Remembering Jenny Marchant

It is with the greatest sadness that we have to announce the death of Jenny Marchant, Cambridge UCU’s branch president. Jenny passed away last Sunday surrounded by members of her family after being diagnosed last year with ovarian cancer. 

Jenny’s contribution to our branch over the last several years has been enormous. Never one to seek out the limelight, she became the quiet backbone of almost everything our branch has achieved in recent years. 

Like so many of us, Jenny first became active in UCU during the 2018 USS pensions strikes. Her time on the picket lines sparked a keen desire to get more involved in local organising. At the same time, her interest in trade unionism was driven by a sense of deep injustice and inequality within her field of archeology as well as at Cambridge University, borne out of her experiences as a precarious field archeologist, and then as a Temporary Employment Service worker. Before she secured her permanent position as a conservator at the Fitzwilliam Museum, she had first-hand experience of the crippling impacts of long-term job insecurity that so many casualised staff face, working for several years in contract archaeology. She approached unionism with a relentless passion and empathy for those most impacted by the insecurity, low pay, and undervaluing endemic in our sector. 
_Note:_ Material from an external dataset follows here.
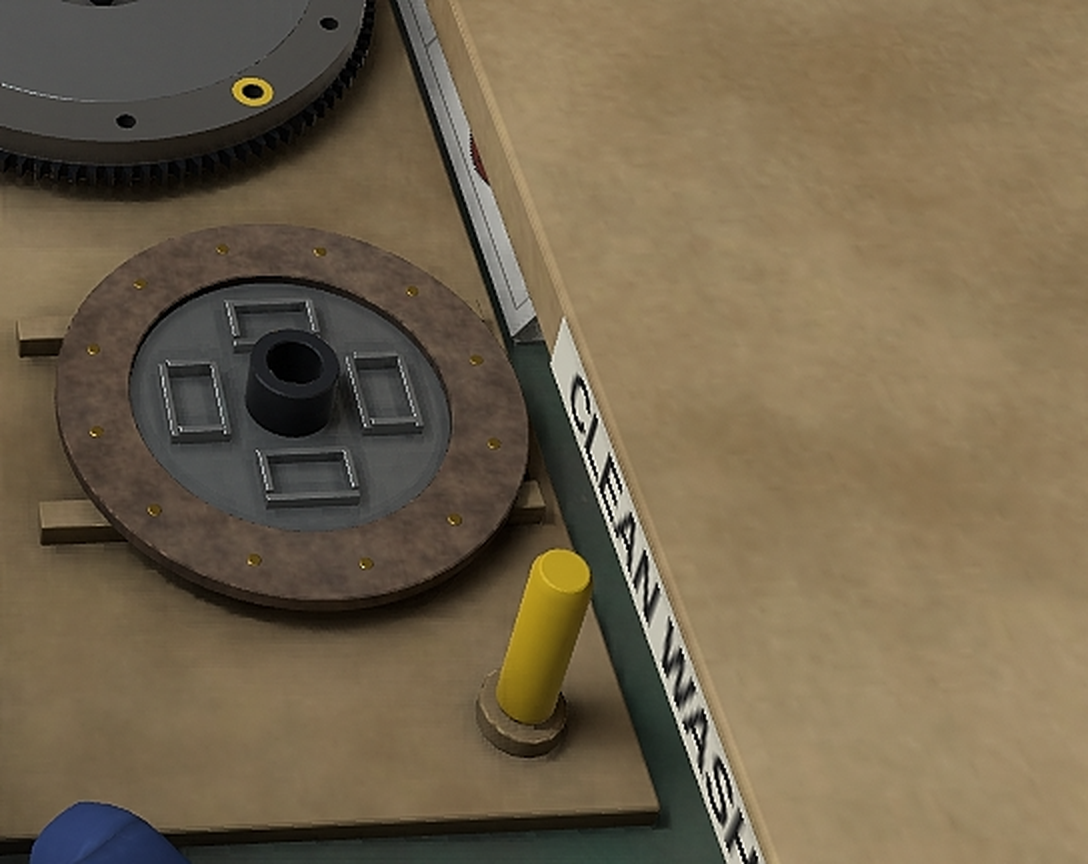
Jenny joined the branch executive in June 2018, serving first as reps coordinator before taking on the role of vice-president, and then finally branch president. She dedicated everything she had to all of these roles. She was instrumental in building up our reps network, working with many others who were similarly inspired by their experiences on picket lines in 2018. She served as a rep in her own department, becoming a focal point for unionism at the Fitzwilliam Museum. She recruited to and developed our casework team and served as a caseworker herself. In collaboration with Sandra Cortijo, she helped to develop the branch’s first anti-casualisation claim, establishing a working group that has driven real progress on casualisation at the university. She joined forces with other women unionists to highlight the appalling gender pay gap at Cambridge and supported organising drives led by BME and migrant workers. She dedicated all her time to help build our branch, while calmly but persistently challenging University management and pushing them to do better by their staff. Behind the scenes, she helped to overhaul internal processes and set up systems of organising, tracking, and mobilising. A great many of our branch’s achievements, such as last year’s successful strike ballot campaign, bear her imprint. 
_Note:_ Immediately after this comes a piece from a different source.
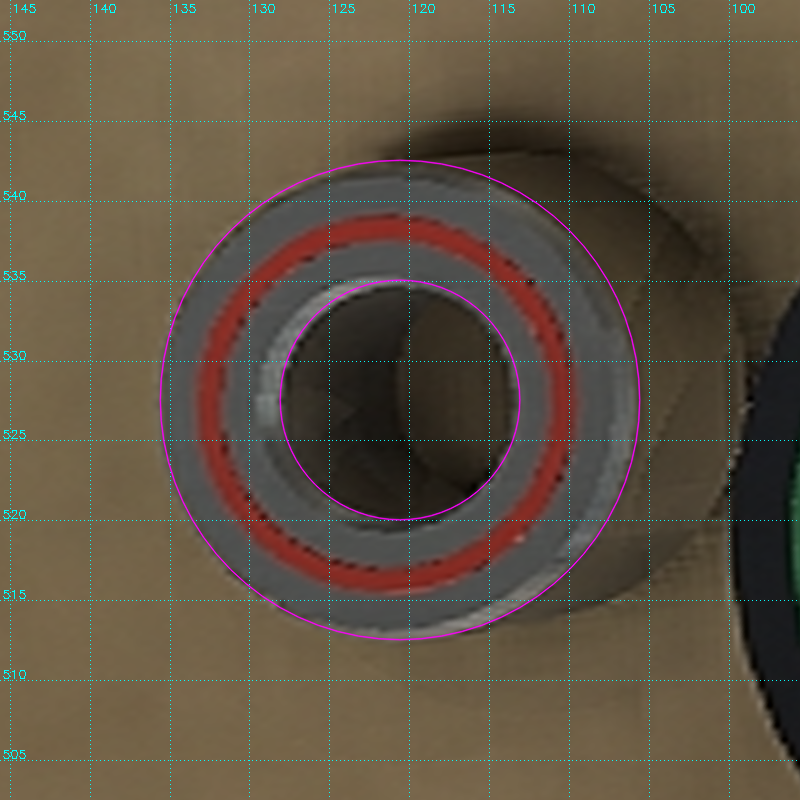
For many of us, Jenny was our rock. Jenny’s leadership was marked by warmth, self-deprecation and a distinctive, infectious sense of humour. She was quick to see the potential in others, and to draw out their different strengths to achieve collective change. She was always there to listen, and thought long and carefully about everything that she did. Her passion and dedication to unionism meant that she touched the lives of many within our community, both directly and indirectly. She will be greatly missed – as a colleague, a comrade, and a friend. 

Our thoughts are with Jenny’s family, and Justin, her longstanding partner, whom she married on Saturday. We send our support to them, and to all those who knew and loved Jenny. We mourn her loss and honour her legacy, and commit to keep fighting as she showed us how.